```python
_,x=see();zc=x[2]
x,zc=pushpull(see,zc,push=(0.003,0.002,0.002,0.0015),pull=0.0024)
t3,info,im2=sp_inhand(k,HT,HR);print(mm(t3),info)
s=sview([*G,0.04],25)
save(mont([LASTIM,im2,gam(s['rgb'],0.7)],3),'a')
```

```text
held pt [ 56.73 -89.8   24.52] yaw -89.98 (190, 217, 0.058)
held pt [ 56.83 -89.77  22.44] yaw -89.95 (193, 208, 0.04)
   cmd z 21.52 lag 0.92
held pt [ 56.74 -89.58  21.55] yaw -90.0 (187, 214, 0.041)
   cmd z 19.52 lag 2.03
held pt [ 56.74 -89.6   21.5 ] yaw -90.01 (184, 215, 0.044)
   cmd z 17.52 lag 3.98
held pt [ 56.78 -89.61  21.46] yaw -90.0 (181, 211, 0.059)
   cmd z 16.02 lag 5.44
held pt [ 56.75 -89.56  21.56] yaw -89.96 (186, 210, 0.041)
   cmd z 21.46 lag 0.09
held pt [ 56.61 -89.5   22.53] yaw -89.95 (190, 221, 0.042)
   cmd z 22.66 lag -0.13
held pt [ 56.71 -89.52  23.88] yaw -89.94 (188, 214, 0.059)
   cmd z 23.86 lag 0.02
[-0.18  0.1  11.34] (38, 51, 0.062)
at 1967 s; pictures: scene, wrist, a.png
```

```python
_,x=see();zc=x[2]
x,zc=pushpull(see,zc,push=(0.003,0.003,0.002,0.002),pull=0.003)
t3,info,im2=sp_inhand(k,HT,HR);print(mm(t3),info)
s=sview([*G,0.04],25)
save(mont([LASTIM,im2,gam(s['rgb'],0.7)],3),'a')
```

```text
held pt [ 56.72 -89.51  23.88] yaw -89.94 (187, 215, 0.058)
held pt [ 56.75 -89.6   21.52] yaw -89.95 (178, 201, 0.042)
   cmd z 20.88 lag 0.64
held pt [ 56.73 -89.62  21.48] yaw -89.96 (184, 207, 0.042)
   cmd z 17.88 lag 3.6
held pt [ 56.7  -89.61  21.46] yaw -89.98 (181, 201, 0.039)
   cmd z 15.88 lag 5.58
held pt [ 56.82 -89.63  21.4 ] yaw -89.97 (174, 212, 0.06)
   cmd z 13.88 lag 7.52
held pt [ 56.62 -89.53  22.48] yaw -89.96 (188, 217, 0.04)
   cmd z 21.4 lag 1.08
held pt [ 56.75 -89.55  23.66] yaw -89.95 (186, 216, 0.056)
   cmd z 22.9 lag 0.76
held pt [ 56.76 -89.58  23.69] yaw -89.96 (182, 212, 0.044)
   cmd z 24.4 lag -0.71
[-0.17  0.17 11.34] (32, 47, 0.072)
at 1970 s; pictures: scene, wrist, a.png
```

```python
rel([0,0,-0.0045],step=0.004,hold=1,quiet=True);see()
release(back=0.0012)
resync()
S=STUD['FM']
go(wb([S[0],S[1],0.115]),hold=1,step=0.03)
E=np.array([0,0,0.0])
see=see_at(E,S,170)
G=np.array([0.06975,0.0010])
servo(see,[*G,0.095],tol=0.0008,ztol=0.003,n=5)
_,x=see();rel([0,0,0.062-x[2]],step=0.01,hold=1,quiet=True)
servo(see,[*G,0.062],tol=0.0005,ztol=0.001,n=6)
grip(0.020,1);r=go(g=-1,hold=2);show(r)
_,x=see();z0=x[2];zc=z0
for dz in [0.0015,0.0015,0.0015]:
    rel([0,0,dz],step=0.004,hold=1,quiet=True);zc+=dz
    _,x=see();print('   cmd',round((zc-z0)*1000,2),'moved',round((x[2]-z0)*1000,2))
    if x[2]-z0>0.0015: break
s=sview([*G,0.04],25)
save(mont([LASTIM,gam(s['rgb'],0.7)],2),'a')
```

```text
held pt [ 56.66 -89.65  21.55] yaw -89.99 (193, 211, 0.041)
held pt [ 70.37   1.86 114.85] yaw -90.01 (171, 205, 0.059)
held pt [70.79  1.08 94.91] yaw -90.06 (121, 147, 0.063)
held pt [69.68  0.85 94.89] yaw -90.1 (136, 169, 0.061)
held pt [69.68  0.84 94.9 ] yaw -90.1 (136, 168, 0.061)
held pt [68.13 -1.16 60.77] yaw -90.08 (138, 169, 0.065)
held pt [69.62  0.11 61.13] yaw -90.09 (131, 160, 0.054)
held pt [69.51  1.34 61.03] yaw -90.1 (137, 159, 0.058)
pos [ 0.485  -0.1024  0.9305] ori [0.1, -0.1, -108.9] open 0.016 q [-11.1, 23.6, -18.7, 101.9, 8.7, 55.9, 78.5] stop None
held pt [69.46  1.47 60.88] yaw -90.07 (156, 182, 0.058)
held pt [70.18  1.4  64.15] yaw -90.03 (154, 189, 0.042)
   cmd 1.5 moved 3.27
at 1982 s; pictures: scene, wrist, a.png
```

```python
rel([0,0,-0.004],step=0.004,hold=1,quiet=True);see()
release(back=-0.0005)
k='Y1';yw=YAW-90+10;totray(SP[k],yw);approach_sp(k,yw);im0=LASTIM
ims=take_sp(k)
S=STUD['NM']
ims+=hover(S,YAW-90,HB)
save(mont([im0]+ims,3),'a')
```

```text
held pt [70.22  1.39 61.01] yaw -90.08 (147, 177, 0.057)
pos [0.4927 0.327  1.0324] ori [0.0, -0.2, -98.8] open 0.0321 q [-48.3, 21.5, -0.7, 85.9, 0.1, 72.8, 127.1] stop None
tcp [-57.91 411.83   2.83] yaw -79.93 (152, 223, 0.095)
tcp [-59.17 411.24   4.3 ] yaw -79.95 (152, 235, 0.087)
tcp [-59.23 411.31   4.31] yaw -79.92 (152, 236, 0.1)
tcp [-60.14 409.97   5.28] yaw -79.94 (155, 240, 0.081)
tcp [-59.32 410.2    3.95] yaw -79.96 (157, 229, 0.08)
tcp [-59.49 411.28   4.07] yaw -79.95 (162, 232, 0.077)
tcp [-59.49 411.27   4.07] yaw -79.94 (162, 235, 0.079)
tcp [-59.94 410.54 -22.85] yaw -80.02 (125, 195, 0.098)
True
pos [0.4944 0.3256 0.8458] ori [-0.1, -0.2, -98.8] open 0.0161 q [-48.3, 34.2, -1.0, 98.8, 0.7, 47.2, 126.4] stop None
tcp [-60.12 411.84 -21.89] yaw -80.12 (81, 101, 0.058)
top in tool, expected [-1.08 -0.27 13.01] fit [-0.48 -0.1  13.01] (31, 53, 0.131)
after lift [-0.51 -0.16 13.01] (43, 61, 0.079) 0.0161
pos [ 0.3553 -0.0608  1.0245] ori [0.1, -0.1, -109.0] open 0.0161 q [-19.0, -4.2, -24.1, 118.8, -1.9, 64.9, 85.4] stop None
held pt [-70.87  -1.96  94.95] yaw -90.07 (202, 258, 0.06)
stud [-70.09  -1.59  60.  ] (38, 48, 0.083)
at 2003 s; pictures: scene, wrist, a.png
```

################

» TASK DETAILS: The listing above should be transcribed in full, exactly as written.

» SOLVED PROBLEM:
```python
_,x=see();zc=x[2]
x,zc=pushpull(see,zc,push=(0.003,0.002,0.002,0.0015),pull=0.0024)
t3,info,im2=sp_inhand(k,HT,HR);print(mm(t3),info)
s=sview([*G,0.04],25)
save(mont([LASTIM,im2,gam(s['rgb'],0.7)],3),'a')
```

```text
held pt [ 56.73 -89.8   24.52] yaw -89.98 (190, 217, 0.058)
held pt [ 56.83 -89.77  22.44] yaw -89.95 (193, 208, 0.04)
   cmd z 21.52 lag 0.92
held pt [ 56.74 -89.58  21.55] yaw -90.0 (187, 214, 0.041)
   cmd z 19.52 lag 2.03
held pt [ 56.74 -89.6   21.5 ] yaw -90.01 (184, 215, 0.044)
   cmd z 17.52 lag 3.98
held pt [ 56.78 -89.61  21.46] yaw -90.0 (181, 211, 0.059)
   cmd z 16.02 lag 5.44
held pt [ 56.75 -89.56  21.56] yaw -89.96 (186, 210, 0.041)
   cmd z 21.46 lag 0.09
held pt [ 56.61 -89.5   22.53] yaw -89.95 (190, 221, 0.042)
   cmd z 22.66 lag -0.13
held pt [ 56.71 -89.52  23.88] yaw -89.94 (188, 214, 0.059)
   cmd z 23.86 lag 0.02
[-0.18  0.1  11.34] (38, 51, 0.062)
at 1967 s; pictures: scene, wrist, a.png
```

```python
_,x=see();zc=x[2]
x,zc=pushpull(see,zc,push=(0.003,0.003,0.002,0.002),pull=0.003)
t3,info,im2=sp_inhand(k,HT,HR);print(mm(t3),info)
s=sview([*G,0.04],25)
save(mont([LASTIM,im2,gam(s['rgb'],0.7)],3),'a')
```

```text
held pt [ 56.72 -89.51  23.88] yaw -89.94 (187, 215, 0.058)
held pt [ 56.75 -89.6   21.52] yaw -89.95 (178, 201, 0.042)
   cmd z 20.88 lag 0.64
held pt [ 56.73 -89.62  21.48] yaw -89.96 (184, 207, 0.042)
   cmd z 17.88 lag 3.6
held pt [ 56.7  -89.61  21.46] yaw -89.98 (181, 201, 0.039)
   cmd z 15.88 lag 5.58
held pt [ 56.82 -89.63  21.4 ] yaw -89.97 (174, 212, 0.06)
   cmd z 13.88 lag 7.52
held pt [ 56.62 -89.53  22.48] yaw -89.96 (188, 217, 0.04)
   cmd z 21.4 lag 1.08
held pt [ 56.75 -89.55  23.66] yaw -89.95 (186, 216, 0.056)
   cmd z 22.9 lag 0.76
held pt [ 56.76 -89.58  23.69] yaw -89.96 (182, 212, 0.044)
   cmd z 24.4 lag -0.71
[-0.17  0.17 11.34] (32, 47, 0.072)
at 1970 s; pictures: scene, wrist, a.png
```

```python
rel([0,0,-0.0045],step=0.004,hold=1,quiet=True);see()
release(back=0.0012)
resync()
S=STUD['FM']
go(wb([S[0],S[1],0.115]),hold=1,step=0.03)
E=np.array([0,0,0.0])
see=see_at(E,S,170)
G=np.array([0.06975,0.0010])
servo(see,[*G,0.095],tol=0.0008,ztol=0.003,n=5)
_,x=see();rel([0,0,0.062-x[2]],step=0.01,hold=1,quiet=True)
servo(see,[*G,0.062],tol=0.0005,ztol=0.001,n=6)
grip(0.020,1);r=go(g=-1,hold=2);show(r)
_,x=see();z0=x[2];zc=z0
for dz in [0.0015,0.0015,0.0015]:
    rel([0,0,dz],step=0.004,hold=1,quiet=True);zc+=dz
    _,x=see();print('   cmd',round((zc-z0)*1000,2),'moved',round((x[2]-z0)*1000,2))
    if x[2]-z0>0.0015: break
s=sview([*G,0.04],25)
save(mont([LASTIM,gam(s['rgb'],0.7)],2),'a')
```

```text
held pt [ 56.66 -89.65  21.55] yaw -89.99 (193, 211, 0.041)
held pt [ 70.37   1.86 114.85] yaw -90.01 (171, 205, 0.059)
held pt [70.79  1.08 94.91] yaw -90.06 (121, 147, 0.063)
held pt [69.68  0.85 94.89] yaw -90.1 (136, 169, 0.061)
held pt [69.68  0.84 94.9 ] yaw -90.1 (136, 168, 0.061)
held pt [68.13 -1.16 60.77] yaw -90.08 (138, 169, 0.065)
held pt [69.62  0.11 61.13] yaw -90.09 (131, 160, 0.054)
held pt [69.51  1.34 61.03] yaw -90.1 (137, 159, 0.058)
pos [ 0.485  -0.1024  0.9305] ori [0.1, -0.1, -108.9] open 0.016 q [-11.1, 23.6, -18.7, 101.9, 8.7, 55.9, 78.5] stop None
held pt [69.46  1.47 60.88] yaw -90.07 (156, 182, 0.058)
held pt [70.18  1.4  64.15] yaw -90.03 (154, 189, 0.042)
   cmd 1.5 moved 3.27
at 1982 s; pictures: scene, wrist, a.png
```

```python
rel([0,0,-0.004],step=0.004,hold=1,quiet=True);see()
release(back=-0.0005)
k='Y1';yw=YAW-90+10;totray(SP[k],yw);approach_sp(k,yw);im0=LASTIM
ims=take_sp(k)
S=STUD['NM']
ims+=hover(S,YAW-90,HB)
save(mont([im0]+ims,3),'a')
```

```text
held pt [70.22  1.39 61.01] yaw -90.08 (147, 177, 0.057)
pos [0.4927 0.327  1.0324] ori [0.0, -0.2, -98.8] open 0.0321 q [-48.3, 21.5, -0.7, 85.9, 0.1, 72.8, 127.1] stop None
tcp [-57.91 411.83   2.83] yaw -79.93 (152, 223, 0.095)
tcp [-59.17 411.24   4.3 ] yaw -79.95 (152, 235, 0.087)
tcp [-59.23 411.31   4.31] yaw -79.92 (152, 236, 0.1)
tcp [-60.14 409.97   5.28] yaw -79.94 (155, 240, 0.081)
tcp [-59.32 410.2    3.95] yaw -79.96 (157, 229, 0.08)
tcp [-59.49 411.28   4.07] yaw -79.95 (162, 232, 0.077)
tcp [-59.49 411.27   4.07] yaw -79.94 (162, 235, 0.079)
tcp [-59.94 410.54 -22.85] yaw -80.02 (125, 195, 0.098)
True
pos [0.4944 0.3256 0.8458] ori [-0.1, -0.2, -98.8] open 0.0161 q [-48.3, 34.2, -1.0, 98.8, 0.7, 47.2, 126.4] stop None
tcp [-60.12 411.84 -21.89] yaw -80.12 (81, 101, 0.058)
top in tool, expected [-1.08 -0.27 13.01] fit [-0.48 -0.1  13.01] (31, 53, 0.131)
after lift [-0.51 -0.16 13.01] (43, 61, 0.079) 0.0161
pos [ 0.3553 -0.0608  1.0245] ori [0.1, -0.1, -109.0] open 0.0161 q [-19.0, -4.2, -24.1, 118.8, -1.9, 64.9, 85.4] stop None
held pt [-70.87  -1.96  94.95] yaw -90.07 (202, 258, 0.06)
stud [-70.09  -1.59  60.  ] (38, 48, 0.083)
at 2003 s; pictures: scene, wrist, a.png
```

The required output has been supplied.